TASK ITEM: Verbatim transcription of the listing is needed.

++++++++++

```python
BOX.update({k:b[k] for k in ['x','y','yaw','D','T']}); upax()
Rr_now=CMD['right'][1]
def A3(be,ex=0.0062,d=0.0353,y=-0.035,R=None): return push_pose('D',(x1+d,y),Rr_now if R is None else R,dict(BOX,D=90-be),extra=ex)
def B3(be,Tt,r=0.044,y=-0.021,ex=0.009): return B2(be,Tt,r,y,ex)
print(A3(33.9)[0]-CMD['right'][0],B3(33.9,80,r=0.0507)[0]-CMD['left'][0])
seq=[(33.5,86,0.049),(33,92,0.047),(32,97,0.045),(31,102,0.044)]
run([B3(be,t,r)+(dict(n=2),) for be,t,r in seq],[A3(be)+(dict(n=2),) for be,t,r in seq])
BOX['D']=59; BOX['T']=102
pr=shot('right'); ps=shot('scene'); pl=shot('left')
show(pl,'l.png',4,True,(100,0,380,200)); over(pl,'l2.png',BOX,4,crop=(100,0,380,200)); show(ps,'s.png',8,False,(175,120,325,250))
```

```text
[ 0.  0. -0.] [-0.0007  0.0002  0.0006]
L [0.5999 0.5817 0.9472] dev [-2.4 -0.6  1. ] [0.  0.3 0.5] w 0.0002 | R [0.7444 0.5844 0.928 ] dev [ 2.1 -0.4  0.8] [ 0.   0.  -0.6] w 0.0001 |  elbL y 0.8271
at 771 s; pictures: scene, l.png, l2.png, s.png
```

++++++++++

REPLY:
```python
BOX.update({k:b[k] for k in ['x','y','yaw','D','T']}); upax()
Rr_now=CMD['right'][1]
def A3(be,ex=0.0062,d=0.0353,y=-0.035,R=None): return push_pose('D',(x1+d,y),Rr_now if R is None else R,dict(BOX,D=90-be),extra=ex)
def B3(be,Tt,r=0.044,y=-0.021,ex=0.009): return B2(be,Tt,r,y,ex)
print(A3(33.9)[0]-CMD['right'][0],B3(33.9,80,r=0.0507)[0]-CMD['left'][0])
seq=[(33.5,86,0.049),(33,92,0.047),(32,97,0.045),(31,102,0.044)]
run([B3(be,t,r)+(dict(n=2),) for be,t,r in seq],[A3(be)+(dict(n=2),) for be,t,r in seq])
BOX['D']=59; BOX['T']=102
pr=shot('right'); ps=shot('scene'); pl=shot('left')
show(pl,'l.png',4,True,(100,0,380,200)); over(pl,'l2.png',BOX,4,crop=(100,0,380,200)); show(ps,'s.png',8,False,(175,120,325,250))
```

```text
[ 0.  0. -0.] [-0.0007  0.0002  0.0006]
L [0.5999 0.5817 0.9472] dev [-2.4 -0.6  1. ] [0.  0.3 0.5] w 0.0002 | R [0.7444 0.5844 0.928 ] dev [ 2.1 -0.4  0.8] [ 0.   0.  -0.6] w 0.0001 |  elbL y 0.8271
at 771 s; pictures: scene, l.png, l2.png, s.png
```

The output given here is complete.